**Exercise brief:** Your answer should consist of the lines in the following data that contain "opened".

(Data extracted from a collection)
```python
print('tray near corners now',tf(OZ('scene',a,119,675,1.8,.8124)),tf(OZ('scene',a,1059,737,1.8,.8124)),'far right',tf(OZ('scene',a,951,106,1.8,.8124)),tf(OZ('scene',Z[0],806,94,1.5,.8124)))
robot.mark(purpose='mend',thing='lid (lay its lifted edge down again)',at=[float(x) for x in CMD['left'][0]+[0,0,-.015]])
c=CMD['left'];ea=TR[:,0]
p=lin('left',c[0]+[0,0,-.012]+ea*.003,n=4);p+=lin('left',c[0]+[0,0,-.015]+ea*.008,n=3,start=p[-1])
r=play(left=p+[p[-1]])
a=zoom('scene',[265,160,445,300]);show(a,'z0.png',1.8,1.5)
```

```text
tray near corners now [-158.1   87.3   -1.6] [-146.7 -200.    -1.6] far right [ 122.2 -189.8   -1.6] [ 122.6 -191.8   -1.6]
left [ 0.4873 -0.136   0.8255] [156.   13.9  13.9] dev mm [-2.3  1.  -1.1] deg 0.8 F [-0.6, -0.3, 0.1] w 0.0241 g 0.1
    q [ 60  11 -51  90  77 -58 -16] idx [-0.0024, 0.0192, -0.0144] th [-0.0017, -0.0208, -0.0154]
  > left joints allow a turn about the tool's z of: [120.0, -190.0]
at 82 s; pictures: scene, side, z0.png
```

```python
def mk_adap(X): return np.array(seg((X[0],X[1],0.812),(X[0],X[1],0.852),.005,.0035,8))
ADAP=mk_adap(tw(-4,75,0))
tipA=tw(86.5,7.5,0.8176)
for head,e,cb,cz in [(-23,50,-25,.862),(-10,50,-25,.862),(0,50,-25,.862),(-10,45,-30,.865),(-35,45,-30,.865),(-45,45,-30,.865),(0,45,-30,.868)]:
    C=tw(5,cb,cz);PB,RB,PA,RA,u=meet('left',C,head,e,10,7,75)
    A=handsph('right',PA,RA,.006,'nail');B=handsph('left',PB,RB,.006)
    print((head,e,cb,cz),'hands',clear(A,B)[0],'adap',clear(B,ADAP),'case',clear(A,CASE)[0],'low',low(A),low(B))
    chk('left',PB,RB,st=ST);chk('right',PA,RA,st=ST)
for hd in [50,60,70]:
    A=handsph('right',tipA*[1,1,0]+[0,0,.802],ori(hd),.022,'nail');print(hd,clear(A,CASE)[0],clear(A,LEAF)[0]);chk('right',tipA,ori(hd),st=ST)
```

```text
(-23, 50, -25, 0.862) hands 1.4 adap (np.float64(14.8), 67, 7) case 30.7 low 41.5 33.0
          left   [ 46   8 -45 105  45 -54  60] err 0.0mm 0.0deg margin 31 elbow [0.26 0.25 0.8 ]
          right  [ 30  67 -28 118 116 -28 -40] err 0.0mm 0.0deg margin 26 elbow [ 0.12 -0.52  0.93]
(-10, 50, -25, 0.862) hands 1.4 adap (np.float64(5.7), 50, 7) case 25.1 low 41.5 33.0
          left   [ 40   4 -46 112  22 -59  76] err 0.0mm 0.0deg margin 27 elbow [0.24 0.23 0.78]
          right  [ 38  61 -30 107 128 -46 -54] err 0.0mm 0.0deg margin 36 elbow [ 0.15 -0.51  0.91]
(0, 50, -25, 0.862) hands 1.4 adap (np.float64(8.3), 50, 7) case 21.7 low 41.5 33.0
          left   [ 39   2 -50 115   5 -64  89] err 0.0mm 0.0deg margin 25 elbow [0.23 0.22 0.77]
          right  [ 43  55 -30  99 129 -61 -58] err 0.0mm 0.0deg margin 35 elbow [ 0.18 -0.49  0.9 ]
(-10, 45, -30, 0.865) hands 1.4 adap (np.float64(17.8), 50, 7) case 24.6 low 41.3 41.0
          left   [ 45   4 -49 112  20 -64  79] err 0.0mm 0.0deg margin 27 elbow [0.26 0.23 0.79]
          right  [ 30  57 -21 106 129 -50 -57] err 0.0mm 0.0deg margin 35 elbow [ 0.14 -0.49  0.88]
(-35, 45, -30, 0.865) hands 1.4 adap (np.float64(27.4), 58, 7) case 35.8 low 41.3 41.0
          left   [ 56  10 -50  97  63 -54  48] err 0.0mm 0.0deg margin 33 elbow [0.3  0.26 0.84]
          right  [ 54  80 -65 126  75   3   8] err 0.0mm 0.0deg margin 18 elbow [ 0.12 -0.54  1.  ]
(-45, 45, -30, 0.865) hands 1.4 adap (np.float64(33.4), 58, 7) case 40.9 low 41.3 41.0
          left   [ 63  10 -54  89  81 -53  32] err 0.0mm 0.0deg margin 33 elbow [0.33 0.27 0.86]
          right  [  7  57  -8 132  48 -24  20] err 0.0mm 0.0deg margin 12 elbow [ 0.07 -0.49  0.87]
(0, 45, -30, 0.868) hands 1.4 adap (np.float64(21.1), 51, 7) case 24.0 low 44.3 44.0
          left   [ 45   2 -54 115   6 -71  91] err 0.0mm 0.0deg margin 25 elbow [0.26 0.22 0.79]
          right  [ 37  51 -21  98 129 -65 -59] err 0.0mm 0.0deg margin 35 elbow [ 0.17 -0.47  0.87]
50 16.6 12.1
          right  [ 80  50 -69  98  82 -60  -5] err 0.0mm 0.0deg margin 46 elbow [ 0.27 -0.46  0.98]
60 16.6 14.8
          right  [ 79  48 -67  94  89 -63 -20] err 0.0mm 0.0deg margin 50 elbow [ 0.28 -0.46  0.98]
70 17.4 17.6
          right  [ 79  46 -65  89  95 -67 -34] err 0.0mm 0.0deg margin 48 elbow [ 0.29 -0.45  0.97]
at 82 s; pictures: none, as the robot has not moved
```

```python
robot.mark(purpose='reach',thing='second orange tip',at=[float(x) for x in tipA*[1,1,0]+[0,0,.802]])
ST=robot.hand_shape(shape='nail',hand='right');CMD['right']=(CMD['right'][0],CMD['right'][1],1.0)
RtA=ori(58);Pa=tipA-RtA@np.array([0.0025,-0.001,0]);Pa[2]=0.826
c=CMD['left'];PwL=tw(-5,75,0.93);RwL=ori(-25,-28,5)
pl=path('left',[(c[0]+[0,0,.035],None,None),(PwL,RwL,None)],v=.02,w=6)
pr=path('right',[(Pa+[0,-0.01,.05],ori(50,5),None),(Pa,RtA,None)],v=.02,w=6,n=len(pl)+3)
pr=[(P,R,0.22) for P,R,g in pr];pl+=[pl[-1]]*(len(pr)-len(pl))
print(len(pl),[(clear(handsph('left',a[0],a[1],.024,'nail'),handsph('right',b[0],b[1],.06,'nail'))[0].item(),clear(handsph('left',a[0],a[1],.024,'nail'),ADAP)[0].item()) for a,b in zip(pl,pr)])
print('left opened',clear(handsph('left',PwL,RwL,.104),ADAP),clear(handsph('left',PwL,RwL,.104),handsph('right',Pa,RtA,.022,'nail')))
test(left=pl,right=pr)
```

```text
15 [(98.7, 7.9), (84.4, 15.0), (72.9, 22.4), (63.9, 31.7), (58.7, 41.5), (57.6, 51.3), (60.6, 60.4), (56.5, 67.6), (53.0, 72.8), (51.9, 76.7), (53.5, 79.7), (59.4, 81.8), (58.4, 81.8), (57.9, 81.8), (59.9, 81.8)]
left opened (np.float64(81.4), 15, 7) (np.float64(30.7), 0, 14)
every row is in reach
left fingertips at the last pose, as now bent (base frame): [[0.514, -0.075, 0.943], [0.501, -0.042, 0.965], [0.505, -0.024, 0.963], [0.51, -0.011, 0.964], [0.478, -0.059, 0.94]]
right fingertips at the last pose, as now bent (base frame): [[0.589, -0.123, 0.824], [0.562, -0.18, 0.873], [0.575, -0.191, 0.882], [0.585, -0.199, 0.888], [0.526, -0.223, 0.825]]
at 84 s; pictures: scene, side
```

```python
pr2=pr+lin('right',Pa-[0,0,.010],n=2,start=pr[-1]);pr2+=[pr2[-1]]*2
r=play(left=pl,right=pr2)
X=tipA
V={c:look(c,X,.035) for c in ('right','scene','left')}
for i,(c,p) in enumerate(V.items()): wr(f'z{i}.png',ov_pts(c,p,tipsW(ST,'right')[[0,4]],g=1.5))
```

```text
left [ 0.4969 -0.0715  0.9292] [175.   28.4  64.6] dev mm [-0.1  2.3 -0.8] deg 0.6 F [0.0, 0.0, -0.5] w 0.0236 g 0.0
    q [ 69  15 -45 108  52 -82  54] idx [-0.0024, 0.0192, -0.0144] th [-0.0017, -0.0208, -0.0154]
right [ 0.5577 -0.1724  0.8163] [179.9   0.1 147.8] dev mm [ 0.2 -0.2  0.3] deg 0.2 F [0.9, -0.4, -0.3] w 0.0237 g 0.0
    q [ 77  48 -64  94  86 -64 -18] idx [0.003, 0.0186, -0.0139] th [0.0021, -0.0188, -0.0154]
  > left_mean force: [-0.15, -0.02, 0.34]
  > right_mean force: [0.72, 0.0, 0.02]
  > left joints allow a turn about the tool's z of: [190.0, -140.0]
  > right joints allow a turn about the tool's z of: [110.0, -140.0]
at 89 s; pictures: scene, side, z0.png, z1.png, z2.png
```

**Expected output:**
print('left opened',clear(handsph('left',PwL,RwL,.104),ADAP),clear(handsph('left',PwL,RwL,.104),handsph('right',Pa,RtA,.022,'nail')))
left opened (np.float64(81.4), 15, 7) (np.float64(30.7), 0, 14)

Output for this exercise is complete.